Israel Blocks Aid Shipment

Israeli naval vessels have turned back a Libyan ship loaded with humanitarian aid bound for the Gaza Strip. Meanwhile, Gaza pilgrims are still unable to join the pilgrimage season for this year.  FSRN’s Rami Almeghari reports.

Israel notified the crew that it was refused entry into Gaza’s port. Various Palestinian bodies decry the interception and call for Arab and Islamic intervention to lift a 20-month-old Israeli blockade of the coastal territory. According to Israeli media sources, preventing access to the ship is part of Israel’s political pressure on the ruling Hamas party in Gaza. The Libyan ship is the first Arab vessel to attempt to break the blockade.   Three international solidarity boats have successfully arrived in the region since August. Meanwhile, more than 3000 Gazans are unable to head for the annual Haaj pilgrimage to the Saudi Arabian holy city of Mecca.

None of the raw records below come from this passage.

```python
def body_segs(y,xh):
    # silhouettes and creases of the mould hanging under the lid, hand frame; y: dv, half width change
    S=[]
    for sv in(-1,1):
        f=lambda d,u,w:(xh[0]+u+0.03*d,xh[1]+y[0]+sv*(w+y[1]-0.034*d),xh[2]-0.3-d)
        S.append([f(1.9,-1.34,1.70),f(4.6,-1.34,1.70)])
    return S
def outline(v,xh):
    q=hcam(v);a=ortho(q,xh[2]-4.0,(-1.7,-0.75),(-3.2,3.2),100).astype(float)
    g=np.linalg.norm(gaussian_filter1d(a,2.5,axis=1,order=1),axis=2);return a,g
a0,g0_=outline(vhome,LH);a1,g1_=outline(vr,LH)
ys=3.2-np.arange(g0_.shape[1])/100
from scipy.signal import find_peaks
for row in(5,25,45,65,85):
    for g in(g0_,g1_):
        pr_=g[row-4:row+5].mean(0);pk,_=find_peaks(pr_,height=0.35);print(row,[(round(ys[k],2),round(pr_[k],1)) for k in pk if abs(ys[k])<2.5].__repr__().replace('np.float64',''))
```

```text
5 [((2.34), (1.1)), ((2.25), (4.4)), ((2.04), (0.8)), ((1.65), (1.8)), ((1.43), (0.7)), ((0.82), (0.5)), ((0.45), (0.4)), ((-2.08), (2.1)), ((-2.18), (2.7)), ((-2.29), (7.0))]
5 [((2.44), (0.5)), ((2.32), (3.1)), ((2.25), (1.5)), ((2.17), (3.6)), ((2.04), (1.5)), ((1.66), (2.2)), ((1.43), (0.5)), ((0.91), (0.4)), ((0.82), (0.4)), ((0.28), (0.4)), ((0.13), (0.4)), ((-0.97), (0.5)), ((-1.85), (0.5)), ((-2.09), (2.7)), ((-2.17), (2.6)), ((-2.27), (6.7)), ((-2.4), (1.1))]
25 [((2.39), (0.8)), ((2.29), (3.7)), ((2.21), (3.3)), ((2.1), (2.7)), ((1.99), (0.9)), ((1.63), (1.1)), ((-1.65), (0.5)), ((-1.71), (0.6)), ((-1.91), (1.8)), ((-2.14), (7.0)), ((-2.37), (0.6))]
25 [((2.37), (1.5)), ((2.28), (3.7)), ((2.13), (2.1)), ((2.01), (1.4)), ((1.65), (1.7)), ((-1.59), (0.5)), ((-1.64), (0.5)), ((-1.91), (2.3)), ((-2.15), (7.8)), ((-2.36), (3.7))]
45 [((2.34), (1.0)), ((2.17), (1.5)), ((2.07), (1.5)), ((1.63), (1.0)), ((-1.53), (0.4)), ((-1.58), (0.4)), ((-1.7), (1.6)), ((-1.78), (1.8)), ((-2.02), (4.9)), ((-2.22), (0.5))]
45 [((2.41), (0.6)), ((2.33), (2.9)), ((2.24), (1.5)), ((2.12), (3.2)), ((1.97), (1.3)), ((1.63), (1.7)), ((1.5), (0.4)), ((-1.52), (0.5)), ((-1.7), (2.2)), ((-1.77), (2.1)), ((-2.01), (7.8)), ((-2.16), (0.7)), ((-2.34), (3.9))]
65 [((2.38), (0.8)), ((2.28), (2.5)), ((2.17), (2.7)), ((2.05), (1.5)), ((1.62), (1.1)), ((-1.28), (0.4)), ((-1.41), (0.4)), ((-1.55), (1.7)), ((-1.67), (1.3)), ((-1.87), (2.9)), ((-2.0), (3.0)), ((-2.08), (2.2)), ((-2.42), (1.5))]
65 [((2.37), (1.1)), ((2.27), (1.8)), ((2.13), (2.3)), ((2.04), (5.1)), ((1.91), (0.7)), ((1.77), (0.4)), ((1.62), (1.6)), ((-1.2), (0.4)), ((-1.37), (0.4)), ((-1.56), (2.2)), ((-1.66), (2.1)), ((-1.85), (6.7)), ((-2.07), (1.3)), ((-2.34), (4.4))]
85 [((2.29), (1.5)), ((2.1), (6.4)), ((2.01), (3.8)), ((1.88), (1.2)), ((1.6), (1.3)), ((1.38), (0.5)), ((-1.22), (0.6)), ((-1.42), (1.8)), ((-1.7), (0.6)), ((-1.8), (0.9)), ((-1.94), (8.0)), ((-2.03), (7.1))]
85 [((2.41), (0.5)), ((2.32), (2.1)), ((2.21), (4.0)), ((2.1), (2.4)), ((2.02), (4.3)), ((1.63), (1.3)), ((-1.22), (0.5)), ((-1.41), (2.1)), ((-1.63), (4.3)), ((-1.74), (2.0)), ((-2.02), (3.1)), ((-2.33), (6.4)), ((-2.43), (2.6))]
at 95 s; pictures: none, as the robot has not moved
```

Hamas has blocked their travel and accuses the Ramallah-based government of sidelining the Gaza-based government registration process for this season.  Egypt says those holding Saudi visas can travel via the Rafah crossing terminal in southern Gaza – however none of the visa applications submitted by hamas were approved. Hamas demands that the Saudi authorities grant visas to the pilgrims they registered in Gaza before any pilgrim CAN travel across the border. For Free Speech Radio News. I am Rami Almeghari in Gaza.

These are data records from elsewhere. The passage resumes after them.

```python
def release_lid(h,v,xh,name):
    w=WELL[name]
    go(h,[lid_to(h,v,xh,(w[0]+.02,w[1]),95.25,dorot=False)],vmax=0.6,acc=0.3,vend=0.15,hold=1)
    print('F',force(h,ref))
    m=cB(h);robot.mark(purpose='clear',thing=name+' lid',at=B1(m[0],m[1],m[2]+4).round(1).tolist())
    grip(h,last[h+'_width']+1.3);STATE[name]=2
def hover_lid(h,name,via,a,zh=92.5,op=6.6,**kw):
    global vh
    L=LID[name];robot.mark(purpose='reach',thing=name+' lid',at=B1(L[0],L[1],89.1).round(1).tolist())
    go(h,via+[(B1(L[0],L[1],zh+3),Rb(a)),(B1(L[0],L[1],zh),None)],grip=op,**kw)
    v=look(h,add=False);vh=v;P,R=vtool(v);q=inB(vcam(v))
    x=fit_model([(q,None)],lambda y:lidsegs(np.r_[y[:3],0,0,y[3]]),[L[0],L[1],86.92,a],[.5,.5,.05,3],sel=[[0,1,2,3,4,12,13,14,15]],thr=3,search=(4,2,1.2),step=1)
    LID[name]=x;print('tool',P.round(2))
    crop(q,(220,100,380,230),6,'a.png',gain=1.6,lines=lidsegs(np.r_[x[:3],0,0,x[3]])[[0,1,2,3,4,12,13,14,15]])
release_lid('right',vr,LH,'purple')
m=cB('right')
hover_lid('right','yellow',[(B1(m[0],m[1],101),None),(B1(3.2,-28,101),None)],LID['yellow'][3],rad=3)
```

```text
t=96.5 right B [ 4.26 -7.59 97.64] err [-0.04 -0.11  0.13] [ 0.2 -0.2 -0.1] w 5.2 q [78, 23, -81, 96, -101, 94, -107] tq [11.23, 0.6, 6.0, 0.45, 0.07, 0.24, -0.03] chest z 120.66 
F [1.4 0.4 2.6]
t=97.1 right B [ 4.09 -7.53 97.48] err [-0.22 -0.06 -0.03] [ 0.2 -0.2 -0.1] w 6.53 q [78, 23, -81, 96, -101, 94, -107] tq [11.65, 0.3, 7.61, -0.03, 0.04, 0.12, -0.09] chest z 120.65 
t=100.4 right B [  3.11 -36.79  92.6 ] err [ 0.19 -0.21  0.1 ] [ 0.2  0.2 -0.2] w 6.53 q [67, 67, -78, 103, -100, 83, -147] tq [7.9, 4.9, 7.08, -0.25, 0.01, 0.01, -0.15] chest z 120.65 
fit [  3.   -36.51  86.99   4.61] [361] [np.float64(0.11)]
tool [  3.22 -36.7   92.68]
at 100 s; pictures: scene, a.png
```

Financial Crisis: Civil Rights Complaint

A coalition of community groups has filed what may be the first civil rights complaint as a result of the nation’s economic collapse. The National Community Reinvestment Coalition claims that two of the three largest Wall Street rating agencies caused disproportionate harm to African American and Latino home buyers nationwide. Moody’s Investors Service and Fitch Ratings Ltd. stand accused of reverse redlining – or marketing subprime loans to borrowers with a high risk of defaulting on their loans.  A 2006 Federal Reserve study found that Latinos and African Americans were three to four times more likely to receive subprime loans than non-Latino whites.  A spokesperson for Fitch called the suit “fully without merit.”

Midnight Rule: Less Safety in the Workplace

The Labor Department is trying to quickly push through a rule that may endanger workers’ health.  Peter Granitz reports from Washington.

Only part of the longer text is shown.